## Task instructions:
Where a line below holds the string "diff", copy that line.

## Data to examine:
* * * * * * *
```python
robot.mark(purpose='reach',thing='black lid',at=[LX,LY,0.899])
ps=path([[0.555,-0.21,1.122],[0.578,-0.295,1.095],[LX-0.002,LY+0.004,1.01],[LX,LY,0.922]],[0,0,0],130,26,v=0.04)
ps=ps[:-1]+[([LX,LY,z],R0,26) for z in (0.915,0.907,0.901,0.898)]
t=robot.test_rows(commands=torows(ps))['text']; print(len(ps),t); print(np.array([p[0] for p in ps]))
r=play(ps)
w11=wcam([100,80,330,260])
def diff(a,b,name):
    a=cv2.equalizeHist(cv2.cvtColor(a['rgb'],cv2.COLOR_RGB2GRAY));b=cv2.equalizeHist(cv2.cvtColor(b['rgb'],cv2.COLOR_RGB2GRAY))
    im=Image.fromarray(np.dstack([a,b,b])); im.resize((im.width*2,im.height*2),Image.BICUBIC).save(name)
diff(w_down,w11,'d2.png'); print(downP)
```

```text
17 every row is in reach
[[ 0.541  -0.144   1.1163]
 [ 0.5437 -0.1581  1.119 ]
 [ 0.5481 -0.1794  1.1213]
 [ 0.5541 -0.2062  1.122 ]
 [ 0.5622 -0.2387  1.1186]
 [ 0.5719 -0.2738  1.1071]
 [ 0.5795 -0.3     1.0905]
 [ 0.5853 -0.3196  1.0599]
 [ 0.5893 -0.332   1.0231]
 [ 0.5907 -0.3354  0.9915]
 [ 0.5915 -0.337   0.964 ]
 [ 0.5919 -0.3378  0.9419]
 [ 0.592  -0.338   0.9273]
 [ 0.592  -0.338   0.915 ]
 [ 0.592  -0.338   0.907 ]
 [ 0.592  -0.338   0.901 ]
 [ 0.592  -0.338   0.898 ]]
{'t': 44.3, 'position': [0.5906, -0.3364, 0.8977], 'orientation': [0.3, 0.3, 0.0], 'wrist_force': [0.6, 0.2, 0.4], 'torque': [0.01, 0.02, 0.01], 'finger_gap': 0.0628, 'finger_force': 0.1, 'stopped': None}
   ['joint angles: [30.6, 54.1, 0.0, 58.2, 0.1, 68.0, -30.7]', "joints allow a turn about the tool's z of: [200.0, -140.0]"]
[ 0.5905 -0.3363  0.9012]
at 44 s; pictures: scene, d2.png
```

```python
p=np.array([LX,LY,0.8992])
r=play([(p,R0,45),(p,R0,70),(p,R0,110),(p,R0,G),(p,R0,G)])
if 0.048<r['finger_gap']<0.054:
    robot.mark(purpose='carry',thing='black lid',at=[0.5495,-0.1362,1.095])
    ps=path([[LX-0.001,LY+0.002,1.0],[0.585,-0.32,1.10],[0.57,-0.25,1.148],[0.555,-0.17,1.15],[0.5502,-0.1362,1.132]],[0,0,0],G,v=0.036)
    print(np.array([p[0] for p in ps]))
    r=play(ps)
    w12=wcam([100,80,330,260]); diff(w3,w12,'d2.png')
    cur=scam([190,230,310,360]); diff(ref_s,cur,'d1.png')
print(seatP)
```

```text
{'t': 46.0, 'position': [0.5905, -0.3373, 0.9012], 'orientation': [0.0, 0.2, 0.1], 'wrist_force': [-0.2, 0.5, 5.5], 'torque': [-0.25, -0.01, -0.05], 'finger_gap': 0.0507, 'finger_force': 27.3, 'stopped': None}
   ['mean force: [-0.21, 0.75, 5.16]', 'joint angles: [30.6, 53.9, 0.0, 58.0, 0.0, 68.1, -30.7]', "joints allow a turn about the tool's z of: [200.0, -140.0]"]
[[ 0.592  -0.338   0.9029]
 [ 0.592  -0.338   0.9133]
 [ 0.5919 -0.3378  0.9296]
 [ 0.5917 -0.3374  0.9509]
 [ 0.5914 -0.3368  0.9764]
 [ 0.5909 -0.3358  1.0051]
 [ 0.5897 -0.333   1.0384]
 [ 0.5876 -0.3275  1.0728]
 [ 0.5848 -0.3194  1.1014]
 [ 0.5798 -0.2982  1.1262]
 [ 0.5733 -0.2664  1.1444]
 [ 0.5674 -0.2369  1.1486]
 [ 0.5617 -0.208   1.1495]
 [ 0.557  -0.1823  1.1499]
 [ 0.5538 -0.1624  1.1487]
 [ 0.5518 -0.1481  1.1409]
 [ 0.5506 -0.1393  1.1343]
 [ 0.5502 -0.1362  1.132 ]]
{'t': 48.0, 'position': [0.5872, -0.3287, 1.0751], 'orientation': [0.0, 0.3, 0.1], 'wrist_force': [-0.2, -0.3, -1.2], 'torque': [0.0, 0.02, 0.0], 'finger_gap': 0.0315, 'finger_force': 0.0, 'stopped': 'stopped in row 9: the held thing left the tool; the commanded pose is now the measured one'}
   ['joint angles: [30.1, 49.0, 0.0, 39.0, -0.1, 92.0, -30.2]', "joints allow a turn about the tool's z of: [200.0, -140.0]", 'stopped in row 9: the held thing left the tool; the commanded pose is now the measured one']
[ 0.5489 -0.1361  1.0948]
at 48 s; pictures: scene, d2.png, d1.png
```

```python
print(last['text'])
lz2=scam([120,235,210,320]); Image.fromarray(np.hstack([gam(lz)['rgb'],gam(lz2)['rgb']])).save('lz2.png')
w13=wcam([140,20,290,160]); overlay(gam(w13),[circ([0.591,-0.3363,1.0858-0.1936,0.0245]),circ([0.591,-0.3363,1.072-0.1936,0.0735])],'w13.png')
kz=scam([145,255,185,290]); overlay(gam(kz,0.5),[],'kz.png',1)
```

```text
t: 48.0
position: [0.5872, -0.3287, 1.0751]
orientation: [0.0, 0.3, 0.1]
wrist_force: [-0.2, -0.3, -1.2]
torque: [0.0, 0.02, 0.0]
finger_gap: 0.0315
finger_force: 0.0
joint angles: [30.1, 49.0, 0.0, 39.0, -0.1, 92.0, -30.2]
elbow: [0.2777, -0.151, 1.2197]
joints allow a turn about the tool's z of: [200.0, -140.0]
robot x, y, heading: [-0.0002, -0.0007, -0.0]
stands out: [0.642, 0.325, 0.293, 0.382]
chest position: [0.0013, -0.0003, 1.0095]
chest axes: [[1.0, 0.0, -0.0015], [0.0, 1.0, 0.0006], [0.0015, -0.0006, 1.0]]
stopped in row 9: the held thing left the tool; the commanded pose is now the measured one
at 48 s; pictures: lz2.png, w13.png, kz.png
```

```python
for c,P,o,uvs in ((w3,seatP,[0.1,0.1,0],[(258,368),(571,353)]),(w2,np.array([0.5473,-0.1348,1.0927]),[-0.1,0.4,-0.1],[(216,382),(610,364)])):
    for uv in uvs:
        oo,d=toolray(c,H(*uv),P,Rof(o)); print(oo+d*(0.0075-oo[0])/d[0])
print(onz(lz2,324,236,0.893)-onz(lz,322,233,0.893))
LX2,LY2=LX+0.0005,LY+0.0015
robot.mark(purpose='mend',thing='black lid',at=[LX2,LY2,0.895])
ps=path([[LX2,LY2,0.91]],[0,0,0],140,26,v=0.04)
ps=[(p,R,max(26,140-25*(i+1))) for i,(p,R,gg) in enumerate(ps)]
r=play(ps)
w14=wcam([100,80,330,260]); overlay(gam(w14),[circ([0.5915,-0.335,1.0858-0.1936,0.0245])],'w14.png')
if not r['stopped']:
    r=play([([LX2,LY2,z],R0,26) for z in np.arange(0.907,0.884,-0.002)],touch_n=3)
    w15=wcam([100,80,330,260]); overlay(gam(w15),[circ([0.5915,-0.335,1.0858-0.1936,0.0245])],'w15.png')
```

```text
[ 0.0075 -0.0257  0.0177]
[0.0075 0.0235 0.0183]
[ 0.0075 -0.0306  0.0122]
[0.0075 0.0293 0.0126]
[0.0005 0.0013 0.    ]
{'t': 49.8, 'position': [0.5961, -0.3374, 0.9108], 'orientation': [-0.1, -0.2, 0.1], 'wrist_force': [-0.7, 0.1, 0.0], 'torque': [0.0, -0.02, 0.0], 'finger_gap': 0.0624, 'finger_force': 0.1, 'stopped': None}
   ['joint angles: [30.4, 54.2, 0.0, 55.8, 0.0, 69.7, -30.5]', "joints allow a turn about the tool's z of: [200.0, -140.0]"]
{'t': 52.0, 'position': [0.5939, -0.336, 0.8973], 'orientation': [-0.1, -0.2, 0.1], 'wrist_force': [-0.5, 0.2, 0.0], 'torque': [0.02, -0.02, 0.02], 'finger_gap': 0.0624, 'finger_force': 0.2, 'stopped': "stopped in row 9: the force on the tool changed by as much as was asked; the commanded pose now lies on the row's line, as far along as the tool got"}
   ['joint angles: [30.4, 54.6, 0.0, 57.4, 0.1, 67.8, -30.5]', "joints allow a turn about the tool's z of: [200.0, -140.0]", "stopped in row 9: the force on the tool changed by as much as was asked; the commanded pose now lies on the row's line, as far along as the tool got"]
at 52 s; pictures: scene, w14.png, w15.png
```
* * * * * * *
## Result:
def diff(a,b,name):
diff(w_down,w11,'d2.png'); print(downP)
    w12=wcam([100,80,330,260]); diff(w3,w12,'d2.png')
    cur=scam([190,230,310,360]); diff(ref_s,cur,'d1.png')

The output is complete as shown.